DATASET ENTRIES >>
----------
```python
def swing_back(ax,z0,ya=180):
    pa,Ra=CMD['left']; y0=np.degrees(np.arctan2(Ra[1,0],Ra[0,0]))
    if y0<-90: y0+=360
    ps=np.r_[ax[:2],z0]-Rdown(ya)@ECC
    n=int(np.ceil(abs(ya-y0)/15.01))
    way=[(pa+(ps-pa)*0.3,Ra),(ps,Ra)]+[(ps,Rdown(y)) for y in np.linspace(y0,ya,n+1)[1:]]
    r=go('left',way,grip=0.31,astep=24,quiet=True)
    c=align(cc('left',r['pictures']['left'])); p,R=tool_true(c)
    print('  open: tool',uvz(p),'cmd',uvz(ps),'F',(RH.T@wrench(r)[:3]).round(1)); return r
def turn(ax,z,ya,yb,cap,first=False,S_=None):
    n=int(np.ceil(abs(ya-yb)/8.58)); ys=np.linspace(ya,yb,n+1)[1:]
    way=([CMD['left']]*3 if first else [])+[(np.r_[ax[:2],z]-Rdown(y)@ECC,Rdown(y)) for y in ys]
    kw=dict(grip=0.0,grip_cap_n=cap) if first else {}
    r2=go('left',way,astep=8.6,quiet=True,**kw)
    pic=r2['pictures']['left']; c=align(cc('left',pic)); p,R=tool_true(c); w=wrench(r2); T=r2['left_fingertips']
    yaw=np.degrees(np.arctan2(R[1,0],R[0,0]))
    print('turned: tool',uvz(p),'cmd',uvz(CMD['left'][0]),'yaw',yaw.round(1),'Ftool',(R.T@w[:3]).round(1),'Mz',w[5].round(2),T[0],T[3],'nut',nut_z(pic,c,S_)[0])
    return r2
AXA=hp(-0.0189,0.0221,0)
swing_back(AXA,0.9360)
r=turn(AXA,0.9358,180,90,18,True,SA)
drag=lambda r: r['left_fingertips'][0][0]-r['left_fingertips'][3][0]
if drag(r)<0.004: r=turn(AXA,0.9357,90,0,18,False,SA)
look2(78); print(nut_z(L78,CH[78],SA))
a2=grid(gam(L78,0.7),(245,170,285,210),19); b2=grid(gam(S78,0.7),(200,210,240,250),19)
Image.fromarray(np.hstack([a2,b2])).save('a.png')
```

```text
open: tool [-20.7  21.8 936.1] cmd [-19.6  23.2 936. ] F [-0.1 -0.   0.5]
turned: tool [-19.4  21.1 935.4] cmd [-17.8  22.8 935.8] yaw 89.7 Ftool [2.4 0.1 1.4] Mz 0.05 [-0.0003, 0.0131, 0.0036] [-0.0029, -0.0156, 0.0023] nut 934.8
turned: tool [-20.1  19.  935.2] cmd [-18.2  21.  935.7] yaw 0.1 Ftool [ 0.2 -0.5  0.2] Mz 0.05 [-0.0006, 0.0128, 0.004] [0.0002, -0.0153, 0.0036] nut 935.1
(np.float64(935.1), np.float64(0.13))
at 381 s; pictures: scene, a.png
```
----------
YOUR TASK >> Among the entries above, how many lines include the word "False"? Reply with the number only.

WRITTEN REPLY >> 2